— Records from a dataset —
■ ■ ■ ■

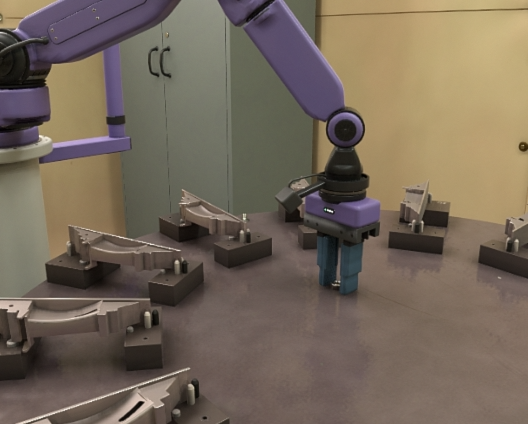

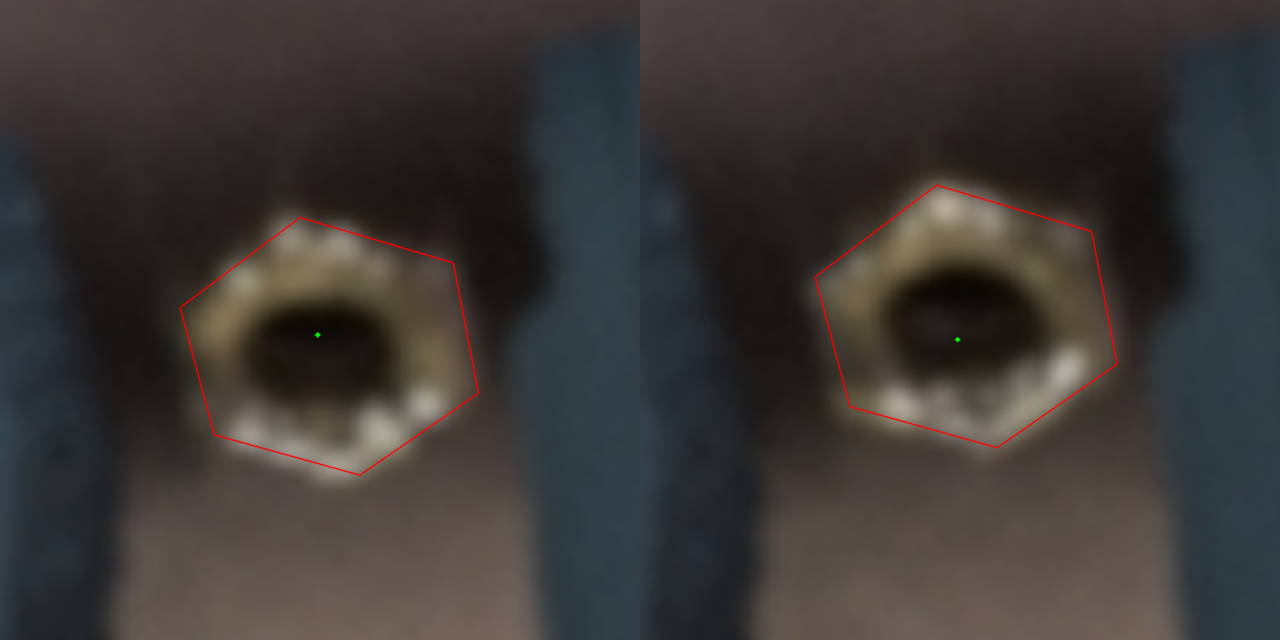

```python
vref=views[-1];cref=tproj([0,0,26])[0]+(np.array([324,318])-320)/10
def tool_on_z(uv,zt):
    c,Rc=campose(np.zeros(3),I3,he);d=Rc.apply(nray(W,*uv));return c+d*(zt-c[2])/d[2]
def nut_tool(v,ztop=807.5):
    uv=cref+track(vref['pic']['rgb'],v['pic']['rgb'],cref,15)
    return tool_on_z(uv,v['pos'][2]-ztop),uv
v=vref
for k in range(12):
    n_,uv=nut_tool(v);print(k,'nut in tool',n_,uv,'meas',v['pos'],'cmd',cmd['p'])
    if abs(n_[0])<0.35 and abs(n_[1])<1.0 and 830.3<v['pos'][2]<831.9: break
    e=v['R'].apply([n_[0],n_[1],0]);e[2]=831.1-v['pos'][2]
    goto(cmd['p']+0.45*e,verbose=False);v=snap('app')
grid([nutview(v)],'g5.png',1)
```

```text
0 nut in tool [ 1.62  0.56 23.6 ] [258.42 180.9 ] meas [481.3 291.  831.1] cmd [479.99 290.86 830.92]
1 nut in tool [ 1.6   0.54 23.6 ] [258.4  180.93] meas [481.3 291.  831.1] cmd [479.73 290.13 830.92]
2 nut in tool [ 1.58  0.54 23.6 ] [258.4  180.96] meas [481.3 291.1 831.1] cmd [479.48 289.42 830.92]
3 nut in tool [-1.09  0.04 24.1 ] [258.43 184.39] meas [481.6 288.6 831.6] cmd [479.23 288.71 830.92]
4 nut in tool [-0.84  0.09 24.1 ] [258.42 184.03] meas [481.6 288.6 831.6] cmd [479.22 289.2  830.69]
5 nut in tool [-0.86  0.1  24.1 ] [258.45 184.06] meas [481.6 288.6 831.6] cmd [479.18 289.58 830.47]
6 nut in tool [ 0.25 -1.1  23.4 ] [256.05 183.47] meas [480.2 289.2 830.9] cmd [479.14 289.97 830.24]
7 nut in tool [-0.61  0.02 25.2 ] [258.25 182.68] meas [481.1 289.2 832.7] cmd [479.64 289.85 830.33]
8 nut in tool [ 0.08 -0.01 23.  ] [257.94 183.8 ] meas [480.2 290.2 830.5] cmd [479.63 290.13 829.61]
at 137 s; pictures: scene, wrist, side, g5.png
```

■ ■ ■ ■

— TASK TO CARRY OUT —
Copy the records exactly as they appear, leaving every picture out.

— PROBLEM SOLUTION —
```python
vref=views[-1];cref=tproj([0,0,26])[0]+(np.array([324,318])-320)/10
def tool_on_z(uv,zt):
    c,Rc=campose(np.zeros(3),I3,he);d=Rc.apply(nray(W,*uv));return c+d*(zt-c[2])/d[2]
def nut_tool(v,ztop=807.5):
    uv=cref+track(vref['pic']['rgb'],v['pic']['rgb'],cref,15)
    return tool_on_z(uv,v['pos'][2]-ztop),uv
v=vref
for k in range(12):
    n_,uv=nut_tool(v);print(k,'nut in tool',n_,uv,'meas',v['pos'],'cmd',cmd['p'])
    if abs(n_[0])<0.35 and abs(n_[1])<1.0 and 830.3<v['pos'][2]<831.9: break
    e=v['R'].apply([n_[0],n_[1],0]);e[2]=831.1-v['pos'][2]
    goto(cmd['p']+0.45*e,verbose=False);v=snap('app')
grid([nutview(v)],'g5.png',1)
```

```text
0 nut in tool [ 1.62  0.56 23.6 ] [258.42 180.9 ] meas [481.3 291.  831.1] cmd [479.99 290.86 830.92]
1 nut in tool [ 1.6   0.54 23.6 ] [258.4  180.93] meas [481.3 291.  831.1] cmd [479.73 290.13 830.92]
2 nut in tool [ 1.58  0.54 23.6 ] [258.4  180.96] meas [481.3 291.1 831.1] cmd [479.48 289.42 830.92]
3 nut in tool [-1.09  0.04 24.1 ] [258.43 184.39] meas [481.6 288.6 831.6] cmd [479.23 288.71 830.92]
4 nut in tool [-0.84  0.09 24.1 ] [258.42 184.03] meas [481.6 288.6 831.6] cmd [479.22 289.2  830.69]
5 nut in tool [-0.86  0.1  24.1 ] [258.45 184.06] meas [481.6 288.6 831.6] cmd [479.18 289.58 830.47]
6 nut in tool [ 0.25 -1.1  23.4 ] [256.05 183.47] meas [480.2 289.2 830.9] cmd [479.14 289.97 830.24]
7 nut in tool [-0.61  0.02 25.2 ] [258.25 182.68] meas [481.1 289.2 832.7] cmd [479.64 289.85 830.33]
8 nut in tool [ 0.08 -0.01 23.  ] [257.94 183.8 ] meas [480.2 290.2 830.5] cmd [479.63 290.13 829.61]
at 137 s; pictures: scene, wrist, side, g5.png
```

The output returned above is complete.